Страница 51 из 54
— Повторяю, — сказала мисс Морган, — Канада — провинция. И мой отъезд из Канады этого не изменит.
— Пусть провинция, — сказал мистер Лоусон, — но в этой провинции жизнь бьет ключом. У нас в Торонто происходят потрясающие события. Взять, к примеру, хотя бы Стратфордский фестиваль… [150]
— Уж не собираетесь ли вы объявить Шекспира канадским писателем? А?
— Ха-ха-ха, — раскатился мистер Хейл.
— Вы прервали…
— Вы назвали лондонский театр упадочническим. Вам, как я понимаю, не удалось поставить ни одну из ваших пьес в…
— Послушайте, вот вы сказали, что канадцы не читают стихи, но вся штука в том, что они не читают ваши…
Динь-динь-динь, зазвенел, предваряя мистера Хейла, звонок. Зазвучала музыка.
— Дамы и господа, — сказал Томас Хейл, — вы смотрели…
— Выключите, — сказал Эрнст.
Хайман Гордон нажал кнопку.
— Как вы? — спросила Труди.
На лбу Эрнста выступила испарина.
— Ну же, герой. Попрошу улыбочку.
— Мне хотелось бы немного поспать, — сказал Эрнст.
— Разумеется. — Труди Гринберг выжидательно посмотрела на Хаймана Гордона.
— После вас, мисс Гринберг.
Труди нагнала Хаймана Гордона у двери.
— Минутку, — сказал Эрнст. — Когда их ожидают?
— Примерно через полчаса, — сказала Труди. — Я вас разбужу заранее.
У студии Чарли поджидала Джои в «бьюике». Он нежно поцеловал ее.

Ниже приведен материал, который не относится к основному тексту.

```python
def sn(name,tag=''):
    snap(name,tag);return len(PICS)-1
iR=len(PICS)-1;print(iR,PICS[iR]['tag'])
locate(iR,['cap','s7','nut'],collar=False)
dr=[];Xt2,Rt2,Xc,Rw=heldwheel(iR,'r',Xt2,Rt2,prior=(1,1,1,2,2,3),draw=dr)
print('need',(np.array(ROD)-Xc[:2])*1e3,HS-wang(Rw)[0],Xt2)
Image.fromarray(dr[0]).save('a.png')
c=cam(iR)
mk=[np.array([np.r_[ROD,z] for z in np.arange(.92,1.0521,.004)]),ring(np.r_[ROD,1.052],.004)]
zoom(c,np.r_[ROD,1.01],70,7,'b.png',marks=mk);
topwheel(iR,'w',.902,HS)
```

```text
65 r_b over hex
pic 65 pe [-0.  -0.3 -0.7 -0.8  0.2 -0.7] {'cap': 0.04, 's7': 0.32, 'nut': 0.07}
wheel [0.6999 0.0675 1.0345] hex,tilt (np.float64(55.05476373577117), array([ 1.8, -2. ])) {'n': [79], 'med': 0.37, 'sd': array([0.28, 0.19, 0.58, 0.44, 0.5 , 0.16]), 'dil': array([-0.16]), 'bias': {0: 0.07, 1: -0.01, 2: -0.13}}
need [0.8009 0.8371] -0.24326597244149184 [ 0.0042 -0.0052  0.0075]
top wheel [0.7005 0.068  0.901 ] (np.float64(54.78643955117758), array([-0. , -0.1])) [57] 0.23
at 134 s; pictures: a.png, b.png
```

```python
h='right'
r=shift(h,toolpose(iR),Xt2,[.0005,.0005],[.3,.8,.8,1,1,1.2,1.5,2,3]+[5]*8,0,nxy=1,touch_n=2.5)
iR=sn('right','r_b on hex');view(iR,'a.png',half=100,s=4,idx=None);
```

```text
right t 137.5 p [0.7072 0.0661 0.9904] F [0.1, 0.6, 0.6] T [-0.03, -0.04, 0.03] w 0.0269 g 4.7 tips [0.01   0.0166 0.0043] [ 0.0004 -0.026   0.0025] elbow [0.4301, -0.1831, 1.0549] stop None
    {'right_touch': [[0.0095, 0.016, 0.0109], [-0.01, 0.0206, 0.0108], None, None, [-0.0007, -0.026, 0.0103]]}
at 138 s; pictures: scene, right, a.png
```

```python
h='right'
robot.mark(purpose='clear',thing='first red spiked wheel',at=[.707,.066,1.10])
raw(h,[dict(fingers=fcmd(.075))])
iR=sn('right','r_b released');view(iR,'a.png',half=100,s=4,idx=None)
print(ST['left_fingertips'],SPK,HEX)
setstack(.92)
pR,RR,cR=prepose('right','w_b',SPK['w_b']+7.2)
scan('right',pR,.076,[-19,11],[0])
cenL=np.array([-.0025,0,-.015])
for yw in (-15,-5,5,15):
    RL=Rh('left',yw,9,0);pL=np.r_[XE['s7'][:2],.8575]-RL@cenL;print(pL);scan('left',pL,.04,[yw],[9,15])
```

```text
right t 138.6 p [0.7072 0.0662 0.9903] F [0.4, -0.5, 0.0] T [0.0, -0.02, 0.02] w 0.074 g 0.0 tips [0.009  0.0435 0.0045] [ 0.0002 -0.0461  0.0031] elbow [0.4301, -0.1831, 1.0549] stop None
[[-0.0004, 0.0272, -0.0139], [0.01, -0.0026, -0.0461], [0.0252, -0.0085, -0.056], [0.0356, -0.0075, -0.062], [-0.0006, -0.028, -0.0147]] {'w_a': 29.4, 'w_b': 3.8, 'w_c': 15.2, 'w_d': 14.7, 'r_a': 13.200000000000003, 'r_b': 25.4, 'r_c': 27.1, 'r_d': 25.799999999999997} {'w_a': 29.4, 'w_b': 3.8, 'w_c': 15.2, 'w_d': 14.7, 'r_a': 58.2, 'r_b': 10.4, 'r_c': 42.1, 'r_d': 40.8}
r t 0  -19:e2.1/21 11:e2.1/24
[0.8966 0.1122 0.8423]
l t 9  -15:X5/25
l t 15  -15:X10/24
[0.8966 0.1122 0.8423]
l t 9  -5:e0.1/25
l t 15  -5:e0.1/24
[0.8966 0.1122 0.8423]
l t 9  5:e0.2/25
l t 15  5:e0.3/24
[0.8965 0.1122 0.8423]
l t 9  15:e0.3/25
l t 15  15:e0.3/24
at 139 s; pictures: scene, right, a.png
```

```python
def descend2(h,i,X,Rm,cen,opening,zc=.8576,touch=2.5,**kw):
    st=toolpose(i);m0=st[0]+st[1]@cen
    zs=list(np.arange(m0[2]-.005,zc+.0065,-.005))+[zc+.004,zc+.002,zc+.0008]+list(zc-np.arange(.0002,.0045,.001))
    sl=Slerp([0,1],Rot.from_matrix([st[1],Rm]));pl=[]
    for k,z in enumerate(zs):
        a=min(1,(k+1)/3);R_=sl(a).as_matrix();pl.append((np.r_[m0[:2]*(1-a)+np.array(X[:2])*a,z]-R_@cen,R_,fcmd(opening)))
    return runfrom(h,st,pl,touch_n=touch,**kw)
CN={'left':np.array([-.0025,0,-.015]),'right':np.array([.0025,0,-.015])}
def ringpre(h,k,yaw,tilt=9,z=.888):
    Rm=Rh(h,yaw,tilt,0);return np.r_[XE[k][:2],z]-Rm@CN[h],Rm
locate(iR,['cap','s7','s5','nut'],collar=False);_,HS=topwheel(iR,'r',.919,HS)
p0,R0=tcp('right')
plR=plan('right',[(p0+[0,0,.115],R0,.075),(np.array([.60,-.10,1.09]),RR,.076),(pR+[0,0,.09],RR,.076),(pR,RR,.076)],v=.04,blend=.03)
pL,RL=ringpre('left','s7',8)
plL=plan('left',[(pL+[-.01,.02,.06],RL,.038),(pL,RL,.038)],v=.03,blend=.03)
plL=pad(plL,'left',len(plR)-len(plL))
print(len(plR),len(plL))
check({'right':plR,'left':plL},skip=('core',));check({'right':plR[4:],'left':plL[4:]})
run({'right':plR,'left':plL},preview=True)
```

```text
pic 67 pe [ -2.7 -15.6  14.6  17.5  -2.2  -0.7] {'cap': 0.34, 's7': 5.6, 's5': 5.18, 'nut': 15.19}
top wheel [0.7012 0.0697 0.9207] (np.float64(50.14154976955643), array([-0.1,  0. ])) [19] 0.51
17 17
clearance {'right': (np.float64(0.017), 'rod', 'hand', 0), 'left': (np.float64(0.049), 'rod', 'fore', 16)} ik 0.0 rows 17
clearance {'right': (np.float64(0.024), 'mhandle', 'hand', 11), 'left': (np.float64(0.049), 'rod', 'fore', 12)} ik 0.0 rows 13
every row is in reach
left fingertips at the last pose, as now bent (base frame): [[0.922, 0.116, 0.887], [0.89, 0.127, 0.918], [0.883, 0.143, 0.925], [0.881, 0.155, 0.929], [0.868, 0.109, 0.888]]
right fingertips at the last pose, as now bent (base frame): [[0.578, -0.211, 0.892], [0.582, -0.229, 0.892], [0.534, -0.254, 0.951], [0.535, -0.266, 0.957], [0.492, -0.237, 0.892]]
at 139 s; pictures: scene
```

Джои показала ему газетные вырезки — они были вложены в письмо Карпа из Израиля.
— Бог ты мой, бедная девочка. — Чарли рассматривал скверную газетную фотографию Салли. — Бедная дурочка.
Некоторое время они ехали молча, потом он спросил:
— Как Дэвид?
— Спит, как сурок.
— Бедная девочка. — Чарли закурил две сигареты, одну передал Джои. — Что пишет Карп?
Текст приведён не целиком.